Kosowicz J, Horst-Sikorska W, Lacka K
Kliniki Endokrynologii I. Ch. W. Akademii Medycznej, Poznaniu.
Pol Tyg Lek. 1993;48(27-28):599-602.
The results of hypothyreosis therapy with thyroideum (dried thyroid gland) were assessed in 40 patients. The study aimed at establishing proper dosage and assaying blood serum T4, T3, and TSH levels. Daily dose of 1 tablet (0.2 mg of iodine) improved clinical status but did not cover the daily requirement of the body for thyroid hormones. An increase in daily dose to 2 tablets (0.4 mg of iodine) produced nearly complete compensation of hypothyreosis. However, such a daily dose was often associated with adverse reactions, especially in patients with arterial hypertension or atherosclerosis. Thyroid hormones assay has shown that dried thyroid gland administered in daily dose of 0.4 mg normalizes serum T3 levels whereas serum T3 levels remained constantly low, and TSH increased as in non-treated disease. An increase of the daily dose to 0.6 mg of iodine produces excessive increase in serum T3 levels with clinical symptoms of T3 toxicity.

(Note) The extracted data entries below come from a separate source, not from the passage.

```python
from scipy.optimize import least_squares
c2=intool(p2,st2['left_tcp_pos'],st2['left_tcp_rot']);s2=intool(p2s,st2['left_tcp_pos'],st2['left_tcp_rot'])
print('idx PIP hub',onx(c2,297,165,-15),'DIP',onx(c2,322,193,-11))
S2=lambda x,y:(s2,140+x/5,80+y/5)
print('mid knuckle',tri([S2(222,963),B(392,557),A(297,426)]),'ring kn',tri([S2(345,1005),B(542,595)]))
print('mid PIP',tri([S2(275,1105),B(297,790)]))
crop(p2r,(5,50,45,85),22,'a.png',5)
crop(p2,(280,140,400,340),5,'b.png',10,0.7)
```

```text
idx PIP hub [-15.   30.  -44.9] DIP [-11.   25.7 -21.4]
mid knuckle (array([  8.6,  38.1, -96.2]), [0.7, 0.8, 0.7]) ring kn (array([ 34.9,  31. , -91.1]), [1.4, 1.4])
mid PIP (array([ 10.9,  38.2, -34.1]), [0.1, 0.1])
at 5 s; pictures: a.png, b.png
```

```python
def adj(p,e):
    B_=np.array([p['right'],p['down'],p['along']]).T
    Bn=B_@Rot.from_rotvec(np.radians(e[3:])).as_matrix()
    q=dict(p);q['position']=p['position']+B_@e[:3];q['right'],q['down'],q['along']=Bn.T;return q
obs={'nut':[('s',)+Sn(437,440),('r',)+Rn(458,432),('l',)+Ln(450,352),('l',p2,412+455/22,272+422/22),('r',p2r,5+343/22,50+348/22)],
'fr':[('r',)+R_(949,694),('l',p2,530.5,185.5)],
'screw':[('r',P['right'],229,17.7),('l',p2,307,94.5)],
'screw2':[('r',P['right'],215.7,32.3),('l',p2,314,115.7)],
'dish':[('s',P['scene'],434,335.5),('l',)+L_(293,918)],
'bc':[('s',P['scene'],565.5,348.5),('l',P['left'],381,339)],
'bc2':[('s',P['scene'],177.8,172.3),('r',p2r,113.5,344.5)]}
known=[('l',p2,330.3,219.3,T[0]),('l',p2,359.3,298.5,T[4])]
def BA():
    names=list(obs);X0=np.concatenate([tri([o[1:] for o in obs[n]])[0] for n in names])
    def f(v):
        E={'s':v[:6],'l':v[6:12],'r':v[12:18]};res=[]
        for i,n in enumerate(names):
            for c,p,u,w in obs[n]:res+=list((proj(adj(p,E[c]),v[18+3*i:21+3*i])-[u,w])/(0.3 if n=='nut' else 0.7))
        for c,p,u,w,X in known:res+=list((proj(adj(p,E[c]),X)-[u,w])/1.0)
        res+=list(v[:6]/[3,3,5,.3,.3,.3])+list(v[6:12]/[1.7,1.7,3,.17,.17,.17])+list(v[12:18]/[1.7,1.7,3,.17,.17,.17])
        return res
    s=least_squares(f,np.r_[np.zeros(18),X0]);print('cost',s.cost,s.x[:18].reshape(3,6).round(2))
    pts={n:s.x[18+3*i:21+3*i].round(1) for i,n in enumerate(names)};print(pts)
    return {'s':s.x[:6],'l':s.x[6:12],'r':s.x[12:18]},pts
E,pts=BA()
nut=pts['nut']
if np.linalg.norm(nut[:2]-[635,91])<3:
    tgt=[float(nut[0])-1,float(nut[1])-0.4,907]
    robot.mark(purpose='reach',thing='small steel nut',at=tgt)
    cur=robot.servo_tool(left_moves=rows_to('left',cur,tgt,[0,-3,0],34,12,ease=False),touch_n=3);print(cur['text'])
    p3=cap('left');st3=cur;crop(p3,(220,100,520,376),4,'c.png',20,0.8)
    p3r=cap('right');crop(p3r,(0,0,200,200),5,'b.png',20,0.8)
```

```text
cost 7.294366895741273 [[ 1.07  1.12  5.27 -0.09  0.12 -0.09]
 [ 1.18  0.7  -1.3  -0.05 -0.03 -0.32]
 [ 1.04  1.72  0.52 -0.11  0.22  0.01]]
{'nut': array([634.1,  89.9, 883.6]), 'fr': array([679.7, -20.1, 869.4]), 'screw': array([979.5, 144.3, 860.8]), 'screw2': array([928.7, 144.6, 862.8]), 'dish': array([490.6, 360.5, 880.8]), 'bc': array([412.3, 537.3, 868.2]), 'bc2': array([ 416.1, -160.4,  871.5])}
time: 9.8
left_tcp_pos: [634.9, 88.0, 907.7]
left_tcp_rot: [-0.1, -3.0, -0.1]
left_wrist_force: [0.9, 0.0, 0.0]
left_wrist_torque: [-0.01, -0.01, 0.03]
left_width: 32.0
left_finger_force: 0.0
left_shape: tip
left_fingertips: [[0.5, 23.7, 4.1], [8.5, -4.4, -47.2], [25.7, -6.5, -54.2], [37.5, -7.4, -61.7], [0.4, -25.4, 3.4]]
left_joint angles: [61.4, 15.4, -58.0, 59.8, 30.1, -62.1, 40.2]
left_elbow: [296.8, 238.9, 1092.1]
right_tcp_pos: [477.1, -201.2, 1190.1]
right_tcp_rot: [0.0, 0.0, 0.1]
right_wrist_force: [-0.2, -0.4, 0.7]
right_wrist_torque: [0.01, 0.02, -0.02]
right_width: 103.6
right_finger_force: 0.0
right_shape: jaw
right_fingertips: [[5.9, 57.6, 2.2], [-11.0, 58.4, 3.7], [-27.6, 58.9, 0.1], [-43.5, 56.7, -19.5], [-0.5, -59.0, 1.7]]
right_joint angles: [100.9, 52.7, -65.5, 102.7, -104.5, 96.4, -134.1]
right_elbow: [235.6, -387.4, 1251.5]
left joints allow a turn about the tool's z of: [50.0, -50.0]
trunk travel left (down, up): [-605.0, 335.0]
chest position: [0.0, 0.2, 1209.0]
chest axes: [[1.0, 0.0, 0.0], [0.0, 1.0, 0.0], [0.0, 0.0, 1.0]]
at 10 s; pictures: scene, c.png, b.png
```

对40例甲状腺功能减退症患者采用甲状腺片(干甲状腺)进行治疗,并对治疗结果进行了评估。该研究旨在确定合适的剂量,并检测血清T4、T3和TSH水平。每日服用1片(含碘0.2毫克)可改善临床症状,但未满足机体对甲状腺激素的每日需求。将每日剂量增加至2片(含碘0.4毫克)可使甲状腺功能减退症几乎完全得到代偿。然而,这样的每日剂量常伴有不良反应,尤其是在患有动脉高血压或动脉粥样硬化的患者中。甲状腺激素检测表明,每日服用0.4毫克干甲状腺可使血清T3水平恢复正常,而血清TSH水平仍持续偏低,且与未治疗疾病时一样升高。将每日剂量增加至含碘0.6毫克会使血清T3水平过度升高,并出现T3中毒的临床症状。